UNASSIGNED: This study utilized DEPGs to develop an eleven-proteasome gene-signature prognostic model for LUSC, which divided samples into high-risk and low-risk groups with significant overall survival differences. NMF analysis identified six distinct LUSC clusters associated with overall survival. Additionally, ssGSEA analysis classified LUSC samples into four immune subtypes based on the abundance of immune cell infiltration with clinical relevance. A total of 145 DEGs were identified between high-risk and low-risk score groups, which had significant biological effects. Moreover, PSMD11 was found to promote LUSC progression by depending on the ubiquitin-proteasome system for degradation.
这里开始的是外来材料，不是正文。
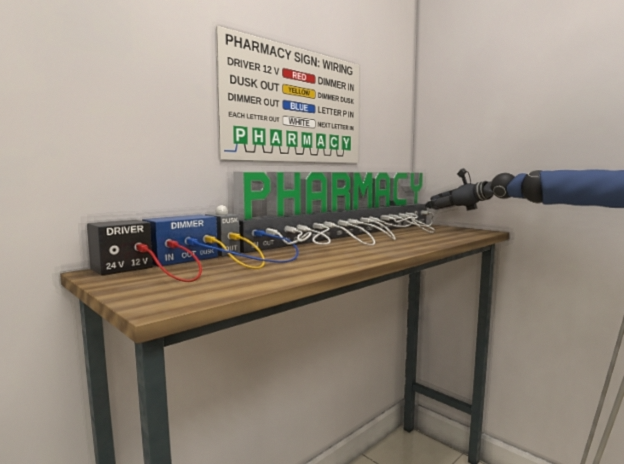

UNASSIGNED: Ubiquitinated proteasome genes were effective in developing a prognostic model for LUSC patients. The study emphasized the critical role of proteasomes in LUSC processes, such as drug sensitivity, immune microenvironment, and mutation status. These data will contribute to the clinically relevant stratification of LUSC patients for personalized 3P medical approach. Further, we also recommend the application of the ubiquitinated proteasome system in multi-level diagnostics including multi-omics, liquid biopsy, prediction and targeted prevention of chronic inflammation and metastatic disease, and mitochondrial health-related biomarkers, for LUSC 3PM practice.
UNASSIGNED: The online version contains supplementary material available at 10.1007/s13167-024-00352-w.